It’s so
easy to become the ugly American, the gringo who complains about the traffic, the
government, the crime, the corruption. But yesterday, I saw my very good friend
Karen, and spent a wonderful time with her, her husband, and her “little
sister.”
Part of the
Mormon youth group!
Yes, Karen
is a Mormon. And yes, once a year I routinely walked into her office, told her
I was married, presented her my wedding certificate, and then requested
officially that she enroll Raf in the health plan.
“So what do
you want me to do?” she would ask.
“Oh, send
me the same letter as last year,” I’d say. “Unless, of course, I’ve worn down Bentonville
and they’ll put Raf in the plan…”
I had
written a letter to the Senior Vice President for Human Resources in
Bentonville, and waited a year for a response. I wrote a second time—by
certified mail.
That got a
response!
So it was a
sort of game between us. For two or three years, I put Raf down for coverage,
and Karen sent me an updated letter.
The
relationship between the gay community and Mormon Church has on occasion—you do
sense irony, don’t you?—been strained. Did it make any difference in our case?
Absolutely
not.
“No
llores, Marc, no llores…”
she kept saying to me, and patting my arm. It was the day I came to sign the
severance agreement, and turn in my discount card.
Wasn’t my
best day.
No
llores—don’t cry. And honestly, if I had been able to, I would have stopped.

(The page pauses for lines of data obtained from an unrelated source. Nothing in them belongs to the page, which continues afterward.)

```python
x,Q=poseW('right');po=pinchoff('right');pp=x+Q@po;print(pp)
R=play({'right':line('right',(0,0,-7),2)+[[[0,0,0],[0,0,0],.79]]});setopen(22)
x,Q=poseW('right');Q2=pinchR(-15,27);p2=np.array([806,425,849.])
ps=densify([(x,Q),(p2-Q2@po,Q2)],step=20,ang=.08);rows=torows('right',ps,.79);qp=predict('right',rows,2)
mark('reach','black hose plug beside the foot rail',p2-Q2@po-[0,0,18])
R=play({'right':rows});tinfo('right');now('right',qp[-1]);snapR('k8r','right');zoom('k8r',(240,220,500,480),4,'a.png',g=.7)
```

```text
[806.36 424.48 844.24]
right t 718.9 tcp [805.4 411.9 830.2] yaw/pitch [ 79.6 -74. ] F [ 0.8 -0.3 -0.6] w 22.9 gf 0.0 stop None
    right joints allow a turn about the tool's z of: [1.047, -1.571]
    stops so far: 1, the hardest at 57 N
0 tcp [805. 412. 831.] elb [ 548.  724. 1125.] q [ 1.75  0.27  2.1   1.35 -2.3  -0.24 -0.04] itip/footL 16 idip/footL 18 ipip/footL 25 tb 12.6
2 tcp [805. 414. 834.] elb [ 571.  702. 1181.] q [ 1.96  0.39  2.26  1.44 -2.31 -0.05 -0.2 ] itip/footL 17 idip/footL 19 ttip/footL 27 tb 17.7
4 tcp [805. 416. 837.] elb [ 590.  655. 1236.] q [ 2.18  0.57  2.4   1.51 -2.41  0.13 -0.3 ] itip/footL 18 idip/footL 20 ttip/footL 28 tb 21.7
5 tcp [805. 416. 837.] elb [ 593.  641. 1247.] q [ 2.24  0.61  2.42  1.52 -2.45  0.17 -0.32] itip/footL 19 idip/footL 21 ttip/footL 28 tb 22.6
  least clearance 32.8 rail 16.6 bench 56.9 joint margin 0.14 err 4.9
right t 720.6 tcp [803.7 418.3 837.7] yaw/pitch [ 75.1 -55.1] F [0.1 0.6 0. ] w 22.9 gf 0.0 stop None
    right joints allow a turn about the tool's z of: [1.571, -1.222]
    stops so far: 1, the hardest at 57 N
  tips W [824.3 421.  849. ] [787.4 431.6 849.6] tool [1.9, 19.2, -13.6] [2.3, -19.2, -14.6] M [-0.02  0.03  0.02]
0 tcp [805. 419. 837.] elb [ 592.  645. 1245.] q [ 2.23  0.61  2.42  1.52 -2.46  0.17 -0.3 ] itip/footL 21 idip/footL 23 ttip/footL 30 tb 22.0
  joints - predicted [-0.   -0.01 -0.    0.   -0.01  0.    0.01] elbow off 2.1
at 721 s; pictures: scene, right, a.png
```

Karen was as affected as I.
And what
hadn’t she done for me? Unfailingly, she rescued me from getting stranded when
the bus broke down or didn’t come. She defended me on the—I hope rare—occasions
when I needed it. She made sure that I never had a problem getting
the—paid!—time off to take care of Franny. Sure—it’s required by law, but
kindness isn’t.
And she was
the one person in the office I called on the day Franny died.
“Karen,” I
explained, “I know it’s traditional in the office to mention Jesucristo or the todopoderoso in the little email that HR sends out
when an associate’s parent dies. But you know, my mother didn’t believe. So,
could you…”
No problem.
I think
it’s one thing that Puerto Rico does superlatively well—human relationships.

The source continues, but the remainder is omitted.